GPS jamming amid wars playing havoc with airline navigation – report
Around 1,000 flights a day suffer GPS interference as they pass near Israel or Ukraine, experts tell UK’s Times; in some cases, errors continue even after planes leave region

Electronic countermeasures by participants in Israel’s battle against Hezbollah and other Iran-backed proxies, as well as Russia and Ukraine, are throwing off the navigation systems of tens of thousands of flights every month, the UK’s Times newspaper reported Saturday.
Specifically, the activities are impacting the Global Positioning System used by pilots to determine where they are by receiving signals from satellites.
Known as spoofing, the GPS jamming is used to confuse enemy missiles or drones, making it difficult for attackers to hit key targets accurately. However, the practice also scrambles signals that direct aircraft navigation instruments, making it difficult for them to determine their exact locations.
The spoofing is interfering not just with flights to and from Israel and areas around Ukraine, but also with planes that fly past those regions heading for other destinations.
According to the report, about 1,000 planes a day have their navigation systems interrupted as they fly near Israel and Ukraine, which is battling against a Russian invasion that started in 2022.
Since the spring, there has been a sixfold increase in GPS spoofing, it said.
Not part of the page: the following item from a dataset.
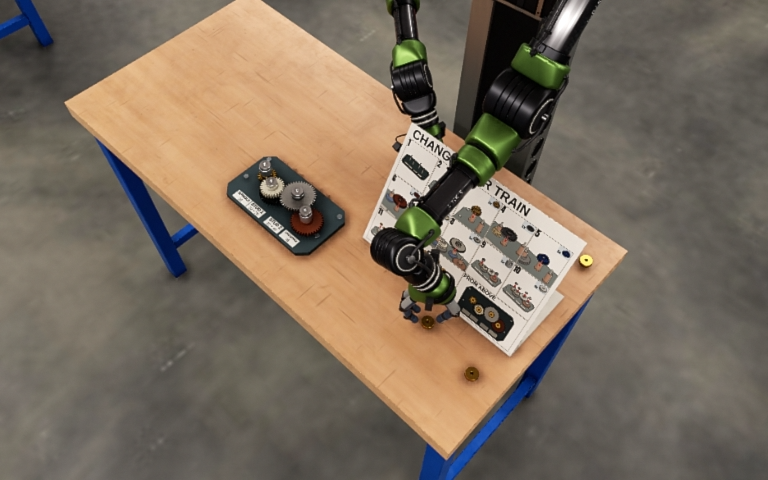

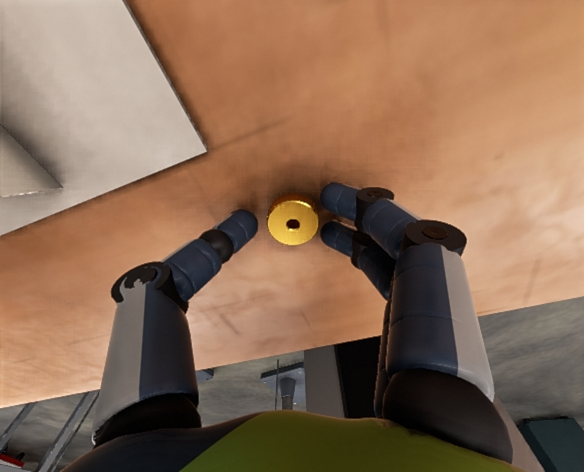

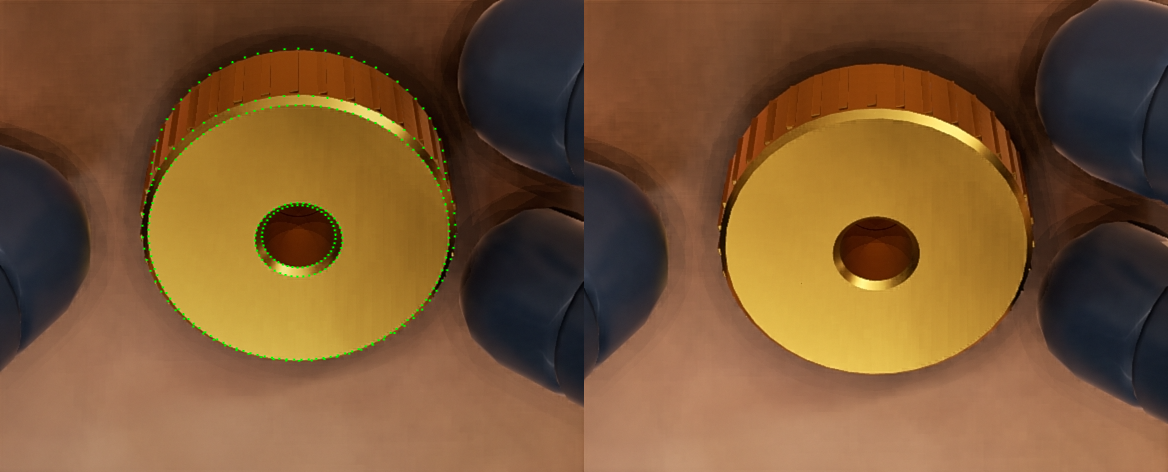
A chart provided by the Times showed the number of GPS jamming hotspots over Europe and the Middle East in the 24 hours up to September 26. The highest concentration appeared to be over Israel, with 594 incidents. The next highest was 271, over western Russia.
Northern Israel has experienced intense GPS jamming since the start of the war in Gaza on October 7, widely reported to be the result of Israeli efforts to limit the ability of Lebanese terror group Hezbollah — which has been attacking Israel on a daily basis since the start of the war — to carry out precise strikes.
Iran-backed Iraqi groups and the Houthis in Yemen have both claimed drone and missile attacks on Israel, too.
Raphael Monstein, from the Zurich University of Applied Sciences, who has been watching how incidents have risen, told the Times that over the past month, there were more than 40,000 flights affected.
“The risk is not that just suddenly an aircraft falls out of the sky. But over time, you increase the chance that something bad is going to happen,” he said.
Monstein warned of a danger that GPS problems could “chip away at the safety margins.”
“These systems were introduced for a reason, and they help make the whole system safer,” he said.
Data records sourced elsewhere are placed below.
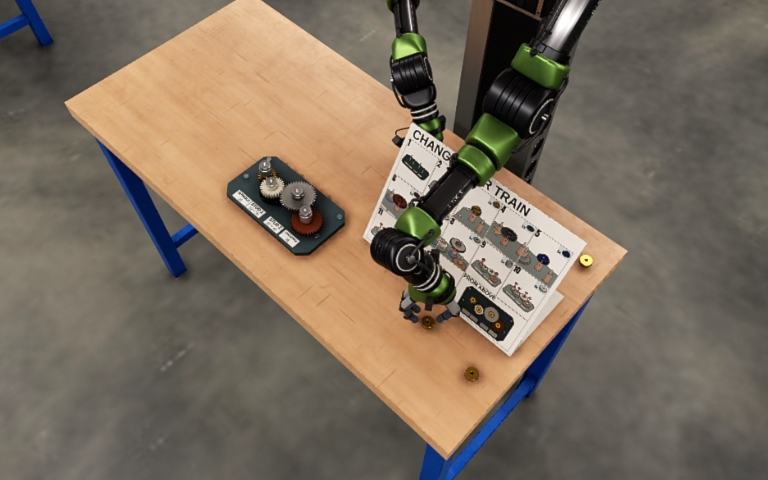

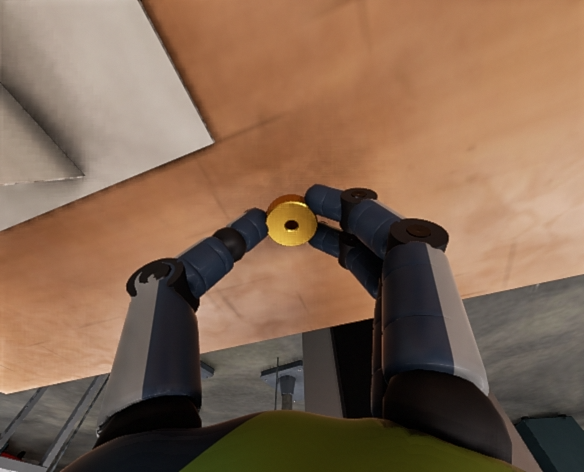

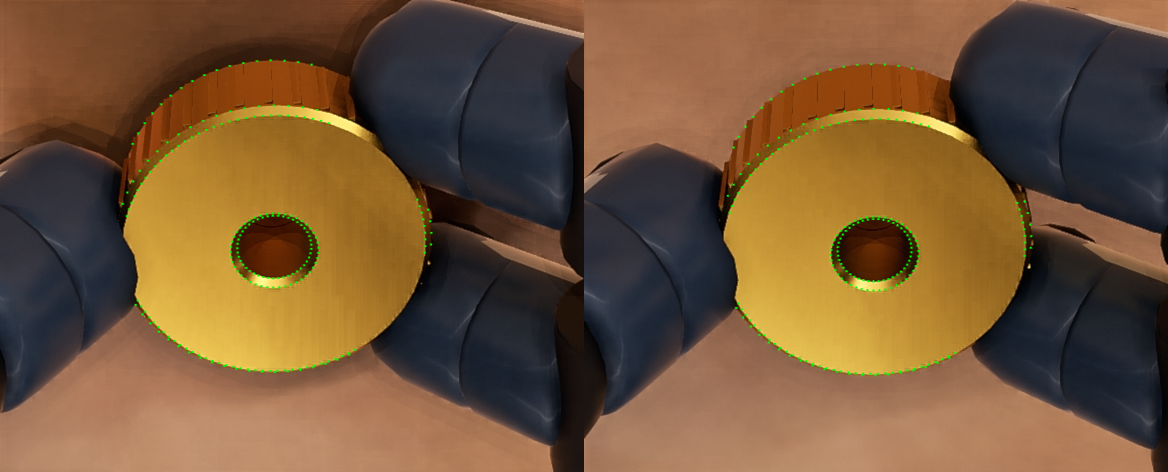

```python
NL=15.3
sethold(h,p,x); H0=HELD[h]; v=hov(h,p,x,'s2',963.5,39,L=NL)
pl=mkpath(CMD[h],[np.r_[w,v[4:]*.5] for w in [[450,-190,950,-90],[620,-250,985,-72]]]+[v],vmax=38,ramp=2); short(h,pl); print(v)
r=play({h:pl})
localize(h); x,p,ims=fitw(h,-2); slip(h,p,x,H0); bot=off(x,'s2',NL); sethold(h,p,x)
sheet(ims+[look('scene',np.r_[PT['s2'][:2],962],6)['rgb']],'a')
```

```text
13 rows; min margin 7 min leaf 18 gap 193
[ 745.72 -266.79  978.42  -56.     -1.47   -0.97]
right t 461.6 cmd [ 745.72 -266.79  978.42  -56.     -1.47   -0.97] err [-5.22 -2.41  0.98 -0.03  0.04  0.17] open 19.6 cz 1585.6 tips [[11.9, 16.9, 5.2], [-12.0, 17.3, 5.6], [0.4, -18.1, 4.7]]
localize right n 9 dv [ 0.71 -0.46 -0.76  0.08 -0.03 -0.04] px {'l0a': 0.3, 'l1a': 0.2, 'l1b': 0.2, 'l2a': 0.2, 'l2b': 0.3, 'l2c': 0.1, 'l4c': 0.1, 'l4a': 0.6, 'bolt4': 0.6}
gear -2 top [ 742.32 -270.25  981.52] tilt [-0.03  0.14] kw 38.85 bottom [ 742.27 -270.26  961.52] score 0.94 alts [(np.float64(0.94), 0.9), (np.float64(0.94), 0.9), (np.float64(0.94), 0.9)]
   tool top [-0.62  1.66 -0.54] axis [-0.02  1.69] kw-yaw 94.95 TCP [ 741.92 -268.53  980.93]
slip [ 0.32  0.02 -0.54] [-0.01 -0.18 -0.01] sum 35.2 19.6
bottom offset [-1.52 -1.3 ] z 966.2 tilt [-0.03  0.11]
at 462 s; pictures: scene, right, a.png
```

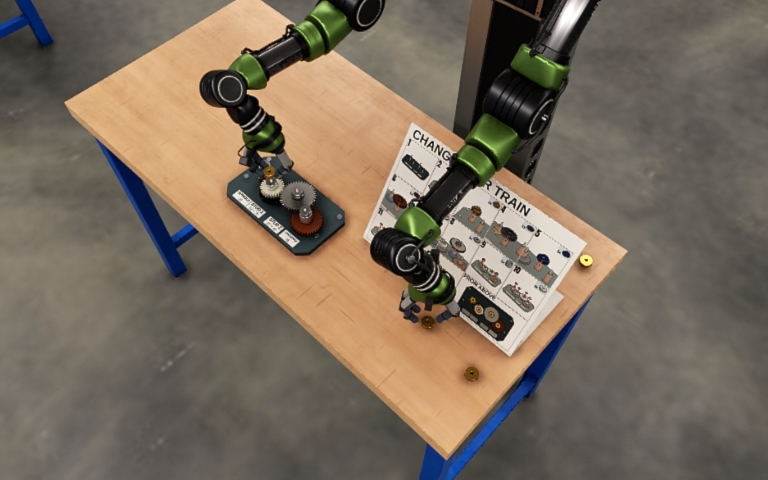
Problems with GPS can also cause issues in other systems in which it is integrated, causing lingering problems, the report said. Even after leaving an area of interference, GPS issues can continue.
Matters could get worse with the approach of winter, when weather conditions are usually worse, said Mark Zee, who founded Opsgroup, a collaboration of aviation officials including 9,000 pilots.
Among the incidents that Opsgroup has heard of was a plane nearly landing on the wrong runway and another that almost strayed over an Iranian missile facility.
Opsgroup has recommended that pilots reboot their GPS system once they leave a spoofing area, the Times reported.
Aviation officials say that the satellite systems are only one of the navigation methods that modern planes use, the report said.
In July, The New York Times reported that an airbase in northern Israel was identified as the source of many GPS spoofing measures in the Middle East
The IDF declined to comment on the report.

Spoofing activities have also had an influence closer to the ground. Since the start of the war, users of driving navigation apps in Israel have often said their GPS was showing them to be in Beirut and other Lebanese locations, or in Cairo and its environs. Similar GPS disruptions were believed to be affecting dating apps in March as users in Israel and its bordering nations were being offered potential matches across borders, even in enemy countries.
The war erupted on October 7 when Hamas attacked Israel, killing some 1,200 people and abducting 251 as hostages to Gaza.
Israel responded with a military offensive to topple the Hamas regime, destroy the terror group, and free the hostages, 99 of whom remain in captivity.
The day after the Hamas attack, the Iran-backed Lebanese terror group Hezbollah began near-daily attacks along the border with Israel, saying it was acting in support of Gaza.
Fighting in the north has further escalated in recent weeks, as has the number of drone attacks claimed by Iraqi groups.